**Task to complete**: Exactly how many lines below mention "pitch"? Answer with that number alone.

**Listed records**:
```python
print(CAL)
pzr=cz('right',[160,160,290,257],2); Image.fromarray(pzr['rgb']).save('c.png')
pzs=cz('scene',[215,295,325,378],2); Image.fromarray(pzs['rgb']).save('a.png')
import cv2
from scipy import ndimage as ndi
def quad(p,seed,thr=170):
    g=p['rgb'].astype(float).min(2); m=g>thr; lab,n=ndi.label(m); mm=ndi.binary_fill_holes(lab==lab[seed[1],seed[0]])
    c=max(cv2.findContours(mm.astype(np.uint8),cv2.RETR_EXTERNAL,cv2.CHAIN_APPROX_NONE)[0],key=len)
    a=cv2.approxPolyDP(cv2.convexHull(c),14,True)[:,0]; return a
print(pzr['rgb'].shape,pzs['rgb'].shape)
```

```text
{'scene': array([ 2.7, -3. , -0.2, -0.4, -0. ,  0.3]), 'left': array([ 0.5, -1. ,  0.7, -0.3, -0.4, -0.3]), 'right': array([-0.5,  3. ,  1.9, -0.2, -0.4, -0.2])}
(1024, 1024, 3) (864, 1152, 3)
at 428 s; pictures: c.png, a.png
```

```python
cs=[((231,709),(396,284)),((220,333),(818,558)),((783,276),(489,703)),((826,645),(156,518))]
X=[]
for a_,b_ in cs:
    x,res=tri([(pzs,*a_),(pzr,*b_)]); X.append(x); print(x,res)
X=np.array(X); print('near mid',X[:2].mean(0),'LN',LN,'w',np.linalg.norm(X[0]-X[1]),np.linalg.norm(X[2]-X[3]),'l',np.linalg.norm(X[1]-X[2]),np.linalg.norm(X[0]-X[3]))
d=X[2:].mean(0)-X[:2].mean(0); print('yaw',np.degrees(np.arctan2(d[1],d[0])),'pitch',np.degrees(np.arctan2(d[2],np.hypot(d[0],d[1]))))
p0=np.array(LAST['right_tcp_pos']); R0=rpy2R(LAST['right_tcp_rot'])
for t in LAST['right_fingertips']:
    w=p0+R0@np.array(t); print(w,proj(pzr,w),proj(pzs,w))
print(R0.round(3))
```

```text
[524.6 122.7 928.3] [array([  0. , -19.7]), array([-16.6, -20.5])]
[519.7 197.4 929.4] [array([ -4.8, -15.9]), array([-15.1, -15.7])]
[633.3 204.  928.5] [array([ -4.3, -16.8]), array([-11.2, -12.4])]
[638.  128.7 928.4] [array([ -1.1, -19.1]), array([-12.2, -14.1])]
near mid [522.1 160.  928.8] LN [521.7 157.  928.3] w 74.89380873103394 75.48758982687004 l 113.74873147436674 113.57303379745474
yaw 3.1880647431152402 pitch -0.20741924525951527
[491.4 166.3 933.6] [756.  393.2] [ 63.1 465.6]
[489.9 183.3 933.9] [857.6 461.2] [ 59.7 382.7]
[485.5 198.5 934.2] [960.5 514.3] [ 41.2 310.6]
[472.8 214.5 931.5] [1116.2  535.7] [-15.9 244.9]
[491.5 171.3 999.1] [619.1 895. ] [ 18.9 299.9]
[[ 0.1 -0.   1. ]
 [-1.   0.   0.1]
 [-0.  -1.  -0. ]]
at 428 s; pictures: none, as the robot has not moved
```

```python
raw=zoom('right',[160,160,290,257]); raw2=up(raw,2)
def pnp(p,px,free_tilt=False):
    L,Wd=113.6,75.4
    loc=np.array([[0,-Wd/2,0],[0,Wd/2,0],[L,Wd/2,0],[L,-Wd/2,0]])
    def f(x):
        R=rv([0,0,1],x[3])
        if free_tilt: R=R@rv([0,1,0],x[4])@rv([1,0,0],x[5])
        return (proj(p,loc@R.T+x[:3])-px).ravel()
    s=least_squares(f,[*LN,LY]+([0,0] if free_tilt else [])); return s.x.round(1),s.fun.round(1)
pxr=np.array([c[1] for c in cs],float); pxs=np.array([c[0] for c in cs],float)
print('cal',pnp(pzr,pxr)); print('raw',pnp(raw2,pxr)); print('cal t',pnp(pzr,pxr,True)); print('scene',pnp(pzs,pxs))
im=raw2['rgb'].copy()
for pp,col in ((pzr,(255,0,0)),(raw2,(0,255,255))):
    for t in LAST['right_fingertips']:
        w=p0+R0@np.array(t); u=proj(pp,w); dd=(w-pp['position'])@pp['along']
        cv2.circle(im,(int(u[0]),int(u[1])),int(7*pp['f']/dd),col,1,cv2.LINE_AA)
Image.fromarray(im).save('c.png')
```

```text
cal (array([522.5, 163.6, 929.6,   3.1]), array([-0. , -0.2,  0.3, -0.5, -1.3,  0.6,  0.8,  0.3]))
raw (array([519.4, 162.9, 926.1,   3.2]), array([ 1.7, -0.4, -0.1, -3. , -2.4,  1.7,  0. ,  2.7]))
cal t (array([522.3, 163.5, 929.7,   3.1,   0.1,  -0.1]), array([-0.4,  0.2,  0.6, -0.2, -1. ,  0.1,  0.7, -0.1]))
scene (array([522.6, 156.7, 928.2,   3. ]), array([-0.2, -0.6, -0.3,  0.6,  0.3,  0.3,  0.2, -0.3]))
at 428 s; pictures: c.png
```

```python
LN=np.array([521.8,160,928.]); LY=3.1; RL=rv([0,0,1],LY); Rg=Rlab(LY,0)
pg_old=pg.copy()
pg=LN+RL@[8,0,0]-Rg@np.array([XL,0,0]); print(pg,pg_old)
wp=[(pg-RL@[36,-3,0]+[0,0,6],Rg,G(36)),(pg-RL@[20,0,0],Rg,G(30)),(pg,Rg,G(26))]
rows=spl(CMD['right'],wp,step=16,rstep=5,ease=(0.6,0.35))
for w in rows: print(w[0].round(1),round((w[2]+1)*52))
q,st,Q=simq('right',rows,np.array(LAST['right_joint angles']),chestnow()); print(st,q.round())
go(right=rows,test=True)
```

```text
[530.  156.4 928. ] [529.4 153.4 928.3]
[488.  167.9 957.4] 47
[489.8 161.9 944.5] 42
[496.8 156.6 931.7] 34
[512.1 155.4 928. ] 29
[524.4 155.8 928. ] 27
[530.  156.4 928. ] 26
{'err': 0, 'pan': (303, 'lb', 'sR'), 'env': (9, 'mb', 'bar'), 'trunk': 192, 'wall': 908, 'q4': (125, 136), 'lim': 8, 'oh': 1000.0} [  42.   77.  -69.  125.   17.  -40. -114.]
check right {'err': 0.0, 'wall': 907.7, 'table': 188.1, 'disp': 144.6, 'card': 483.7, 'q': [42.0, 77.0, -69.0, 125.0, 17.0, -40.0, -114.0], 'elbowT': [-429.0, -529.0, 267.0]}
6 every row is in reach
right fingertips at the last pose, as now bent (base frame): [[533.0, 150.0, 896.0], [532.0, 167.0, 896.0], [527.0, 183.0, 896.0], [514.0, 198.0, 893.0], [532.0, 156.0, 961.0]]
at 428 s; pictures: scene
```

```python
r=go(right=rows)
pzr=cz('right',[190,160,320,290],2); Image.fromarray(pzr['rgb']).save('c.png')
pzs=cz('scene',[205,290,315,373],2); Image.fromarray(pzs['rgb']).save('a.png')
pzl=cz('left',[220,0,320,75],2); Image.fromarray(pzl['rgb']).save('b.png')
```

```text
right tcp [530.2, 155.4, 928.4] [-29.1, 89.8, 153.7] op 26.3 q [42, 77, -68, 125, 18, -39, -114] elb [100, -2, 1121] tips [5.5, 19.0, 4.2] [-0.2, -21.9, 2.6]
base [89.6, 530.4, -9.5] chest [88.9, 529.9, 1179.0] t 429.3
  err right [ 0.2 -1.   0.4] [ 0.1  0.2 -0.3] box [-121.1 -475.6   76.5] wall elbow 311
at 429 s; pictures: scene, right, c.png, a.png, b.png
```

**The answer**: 2